Technology has both enabled and challenged the idea of work life balance. It has allowed work to be done more flexibly in terms of time and location, but at the same time it brings with it the challenge of being constancy contactable. The pressure of the immediate response. Ever more ways of contacting and notifying us of something to look at Right Now. If there are lines between home and work, they are ever more blurred.

I have seen mention of a new term lately: work life integration. An acknowledgement perhaps that it is not balance that we should strive for but something else. A way in which we can integrate these two dimensions, these two fundamental parts of ourselves, and seek a way that that they can come together that is conducive to both good work and personal wellbeing. Or maybe, it is just old wine in new bottles. A new terms to blog about.

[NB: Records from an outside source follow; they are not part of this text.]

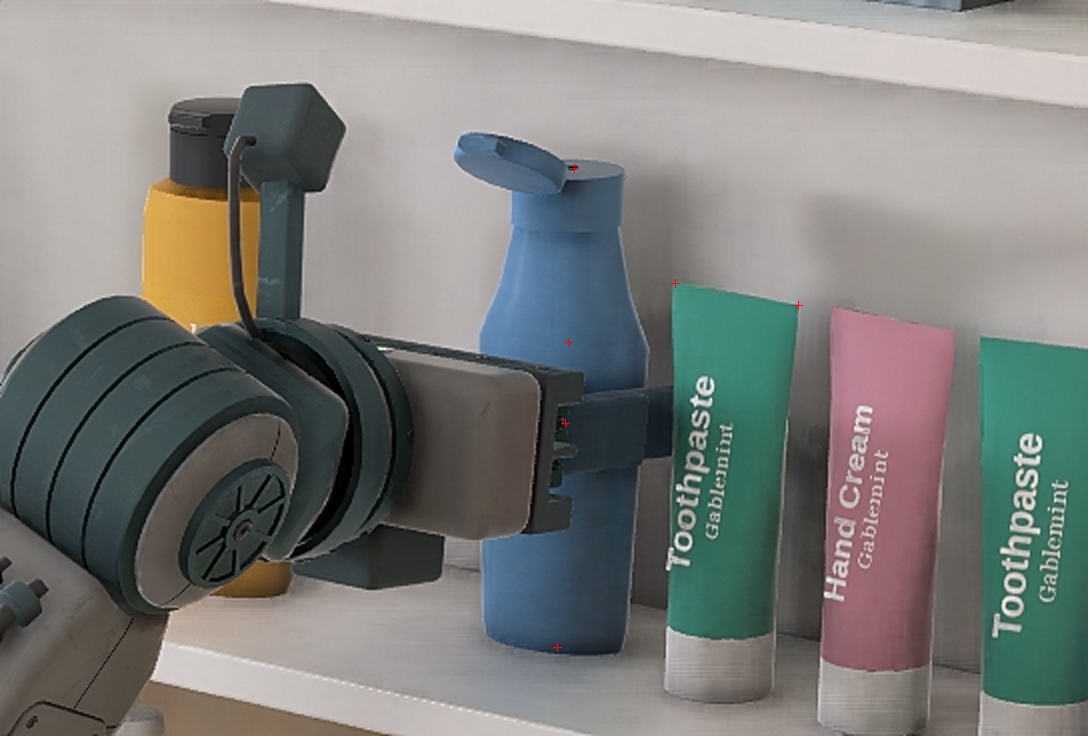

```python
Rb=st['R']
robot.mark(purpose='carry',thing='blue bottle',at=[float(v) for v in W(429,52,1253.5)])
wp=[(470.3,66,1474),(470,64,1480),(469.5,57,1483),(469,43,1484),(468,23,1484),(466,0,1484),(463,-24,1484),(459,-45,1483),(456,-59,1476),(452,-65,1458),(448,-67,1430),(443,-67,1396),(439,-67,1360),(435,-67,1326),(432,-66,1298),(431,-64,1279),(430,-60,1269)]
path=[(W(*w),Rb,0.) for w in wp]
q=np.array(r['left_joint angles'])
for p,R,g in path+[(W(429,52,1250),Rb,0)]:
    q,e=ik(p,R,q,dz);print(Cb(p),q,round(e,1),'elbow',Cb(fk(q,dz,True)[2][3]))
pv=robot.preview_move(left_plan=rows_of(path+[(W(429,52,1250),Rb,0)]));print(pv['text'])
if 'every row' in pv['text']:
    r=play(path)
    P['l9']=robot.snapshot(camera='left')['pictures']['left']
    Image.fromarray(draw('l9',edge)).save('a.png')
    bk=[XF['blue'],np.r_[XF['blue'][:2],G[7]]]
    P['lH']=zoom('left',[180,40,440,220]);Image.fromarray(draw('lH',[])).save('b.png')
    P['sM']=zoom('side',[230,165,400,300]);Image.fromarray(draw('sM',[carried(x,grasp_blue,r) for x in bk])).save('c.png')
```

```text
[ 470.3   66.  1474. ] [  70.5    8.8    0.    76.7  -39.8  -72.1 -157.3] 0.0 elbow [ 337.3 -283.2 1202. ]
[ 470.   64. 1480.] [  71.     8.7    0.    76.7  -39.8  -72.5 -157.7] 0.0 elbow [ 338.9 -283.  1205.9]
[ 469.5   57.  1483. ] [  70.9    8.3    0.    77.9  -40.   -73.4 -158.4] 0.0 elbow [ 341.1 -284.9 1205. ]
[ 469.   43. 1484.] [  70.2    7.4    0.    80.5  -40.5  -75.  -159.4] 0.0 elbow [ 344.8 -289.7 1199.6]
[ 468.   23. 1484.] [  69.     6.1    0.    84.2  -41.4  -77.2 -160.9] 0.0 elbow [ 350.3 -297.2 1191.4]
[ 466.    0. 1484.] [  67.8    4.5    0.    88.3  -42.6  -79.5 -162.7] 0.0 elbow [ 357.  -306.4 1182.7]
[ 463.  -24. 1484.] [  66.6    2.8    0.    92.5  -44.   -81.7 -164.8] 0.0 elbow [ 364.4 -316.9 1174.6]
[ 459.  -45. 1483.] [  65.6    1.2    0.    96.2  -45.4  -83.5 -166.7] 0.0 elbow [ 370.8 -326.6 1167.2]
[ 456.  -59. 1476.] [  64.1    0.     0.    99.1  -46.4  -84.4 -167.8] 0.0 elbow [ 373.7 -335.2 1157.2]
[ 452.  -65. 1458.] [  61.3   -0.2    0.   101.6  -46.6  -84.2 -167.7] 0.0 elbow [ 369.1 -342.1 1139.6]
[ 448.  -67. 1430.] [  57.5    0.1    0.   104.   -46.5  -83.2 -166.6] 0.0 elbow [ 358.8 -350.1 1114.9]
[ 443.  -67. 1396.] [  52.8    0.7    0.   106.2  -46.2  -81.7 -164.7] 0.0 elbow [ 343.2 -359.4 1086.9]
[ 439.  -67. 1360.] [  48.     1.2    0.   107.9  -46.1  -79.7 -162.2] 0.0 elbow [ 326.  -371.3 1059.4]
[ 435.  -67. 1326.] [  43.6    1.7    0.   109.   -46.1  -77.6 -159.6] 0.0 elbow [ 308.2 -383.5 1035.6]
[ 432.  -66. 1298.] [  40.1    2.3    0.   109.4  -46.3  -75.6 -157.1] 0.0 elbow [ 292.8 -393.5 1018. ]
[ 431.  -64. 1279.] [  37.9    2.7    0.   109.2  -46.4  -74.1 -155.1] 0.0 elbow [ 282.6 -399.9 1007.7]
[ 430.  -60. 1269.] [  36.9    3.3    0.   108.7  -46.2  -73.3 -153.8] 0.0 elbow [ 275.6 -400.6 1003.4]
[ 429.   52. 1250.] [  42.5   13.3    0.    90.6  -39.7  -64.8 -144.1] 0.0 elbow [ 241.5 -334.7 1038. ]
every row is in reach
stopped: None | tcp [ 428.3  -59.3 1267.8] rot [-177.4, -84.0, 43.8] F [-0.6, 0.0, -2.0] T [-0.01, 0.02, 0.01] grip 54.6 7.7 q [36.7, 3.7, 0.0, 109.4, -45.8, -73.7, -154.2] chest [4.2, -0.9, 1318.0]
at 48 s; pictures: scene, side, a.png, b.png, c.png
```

Many organisations are thinking about the work life balance of their employees, in some form or another. From family friendly policies to flexible working to wellbeing programmes, mindfulness and fitness stuff, there is no shortage of initiatives.
Whatever an organisation does, however enabling and supportive it may be, work life balance starts with us. The individual. All too often we don’t do enough for ourselves. We don’t make us a priority. Instead our work, our never ending ‘to-do’ list and the stuff and the stuff….. it all takes priority over our own health and wellbeing. Perhaps it feels a little selfish sometimes, to put yourself first. But self-care isn’t selfish.

What amounts to good work life balance is different for everyone. There is no simple, one size fits all formula. It isn’t, as the term suggests, about finding an equality between the two, but something that works for us and sustains our physical and mental health. What that looks like, changes from time to time too.

I once read that if you love something, if it nourishes you and gives you energy and helps you to thrive, whatever it is, make it non-negotiable. Fight for it if you have to. Create the space. Say no to something else to make it happen.

If you need to make changes in your life for your wellbeing, speak up. Your organiation might help you and provide activity, but they can’t own it.

Protect what is good for you. And finally, feel free to say no to the things that are not.

The best work life balance is the one we have created for ourselves. Only we can make it happen. Every day.